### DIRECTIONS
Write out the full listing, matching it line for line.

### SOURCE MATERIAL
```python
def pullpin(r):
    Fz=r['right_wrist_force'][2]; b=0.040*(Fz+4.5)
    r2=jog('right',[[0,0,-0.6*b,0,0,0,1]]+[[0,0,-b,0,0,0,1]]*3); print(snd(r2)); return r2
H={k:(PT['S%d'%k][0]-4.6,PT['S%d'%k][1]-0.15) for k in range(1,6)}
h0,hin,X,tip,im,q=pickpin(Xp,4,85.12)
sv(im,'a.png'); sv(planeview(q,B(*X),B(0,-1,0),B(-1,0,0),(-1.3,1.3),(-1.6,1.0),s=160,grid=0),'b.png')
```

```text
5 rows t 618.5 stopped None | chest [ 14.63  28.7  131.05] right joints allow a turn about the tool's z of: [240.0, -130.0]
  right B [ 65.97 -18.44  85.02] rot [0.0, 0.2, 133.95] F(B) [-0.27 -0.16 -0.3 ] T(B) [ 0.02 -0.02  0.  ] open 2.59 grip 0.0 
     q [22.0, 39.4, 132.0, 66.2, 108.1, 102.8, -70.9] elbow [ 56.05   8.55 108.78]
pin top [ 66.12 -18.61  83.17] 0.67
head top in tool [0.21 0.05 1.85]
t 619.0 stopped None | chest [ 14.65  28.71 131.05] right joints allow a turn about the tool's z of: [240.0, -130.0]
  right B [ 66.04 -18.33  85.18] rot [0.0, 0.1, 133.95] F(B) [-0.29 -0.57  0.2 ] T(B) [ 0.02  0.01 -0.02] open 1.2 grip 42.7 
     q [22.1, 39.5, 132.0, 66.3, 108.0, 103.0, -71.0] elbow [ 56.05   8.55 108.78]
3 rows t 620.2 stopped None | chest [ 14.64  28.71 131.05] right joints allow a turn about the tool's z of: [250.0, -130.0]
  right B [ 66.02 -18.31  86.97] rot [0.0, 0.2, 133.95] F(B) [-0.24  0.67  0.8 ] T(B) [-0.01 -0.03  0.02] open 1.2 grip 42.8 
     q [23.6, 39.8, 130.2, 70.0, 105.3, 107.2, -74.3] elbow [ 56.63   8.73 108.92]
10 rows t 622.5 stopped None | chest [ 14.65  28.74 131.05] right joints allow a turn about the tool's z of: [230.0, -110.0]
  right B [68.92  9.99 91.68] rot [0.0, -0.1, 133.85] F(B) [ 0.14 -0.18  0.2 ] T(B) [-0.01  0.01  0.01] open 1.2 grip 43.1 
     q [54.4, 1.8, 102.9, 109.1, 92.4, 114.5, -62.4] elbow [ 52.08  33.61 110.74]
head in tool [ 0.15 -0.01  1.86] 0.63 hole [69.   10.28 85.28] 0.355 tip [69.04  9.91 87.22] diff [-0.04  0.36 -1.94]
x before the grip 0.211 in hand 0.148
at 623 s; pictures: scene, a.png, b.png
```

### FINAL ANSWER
```python
def pullpin(r):
    Fz=r['right_wrist_force'][2]; b=0.040*(Fz+4.5)
    r2=jog('right',[[0,0,-0.6*b,0,0,0,1]]+[[0,0,-b,0,0,0,1]]*3); print(snd(r2)); return r2
H={k:(PT['S%d'%k][0]-4.6,PT['S%d'%k][1]-0.15) for k in range(1,6)}
h0,hin,X,tip,im,q=pickpin(Xp,4,85.12)
sv(im,'a.png'); sv(planeview(q,B(*X),B(0,-1,0),B(-1,0,0),(-1.3,1.3),(-1.6,1.0),s=160,grid=0),'b.png')
```

```text
5 rows t 618.5 stopped None | chest [ 14.63  28.7  131.05] right joints allow a turn about the tool's z of: [240.0, -130.0]
  right B [ 65.97 -18.44  85.02] rot [0.0, 0.2, 133.95] F(B) [-0.27 -0.16 -0.3 ] T(B) [ 0.02 -0.02  0.  ] open 2.59 grip 0.0 
     q [22.0, 39.4, 132.0, 66.2, 108.1, 102.8, -70.9] elbow [ 56.05   8.55 108.78]
pin top [ 66.12 -18.61  83.17] 0.67
head top in tool [0.21 0.05 1.85]
t 619.0 stopped None | chest [ 14.65  28.71 131.05] right joints allow a turn about the tool's z of: [240.0, -130.0]
  right B [ 66.04 -18.33  85.18] rot [0.0, 0.1, 133.95] F(B) [-0.29 -0.57  0.2 ] T(B) [ 0.02  0.01 -0.02] open 1.2 grip 42.7 
     q [22.1, 39.5, 132.0, 66.3, 108.0, 103.0, -71.0] elbow [ 56.05   8.55 108.78]
3 rows t 620.2 stopped None | chest [ 14.64  28.71 131.05] right joints allow a turn about the tool's z of: [250.0, -130.0]
  right B [ 66.02 -18.31  86.97] rot [0.0, 0.2, 133.95] F(B) [-0.24  0.67  0.8 ] T(B) [-0.01 -0.03  0.02] open 1.2 grip 42.8 
     q [23.6, 39.8, 130.2, 70.0, 105.3, 107.2, -74.3] elbow [ 56.63   8.73 108.92]
10 rows t 622.5 stopped None | chest [ 14.65  28.74 131.05] right joints allow a turn about the tool's z of: [230.0, -110.0]
  right B [68.92  9.99 91.68] rot [0.0, -0.1, 133.85] F(B) [ 0.14 -0.18  0.2 ] T(B) [-0.01  0.01  0.01] open 1.2 grip 43.1 
     q [54.4, 1.8, 102.9, 109.1, 92.4, 114.5, -62.4] elbow [ 52.08  33.61 110.74]
head in tool [ 0.15 -0.01  1.86] 0.63 hole [69.   10.28 85.28] 0.355 tip [69.04  9.91 87.22] diff [-0.04  0.36 -1.94]
x before the grip 0.211 in hand 0.148
at 623 s; pictures: scene, a.png, b.png
```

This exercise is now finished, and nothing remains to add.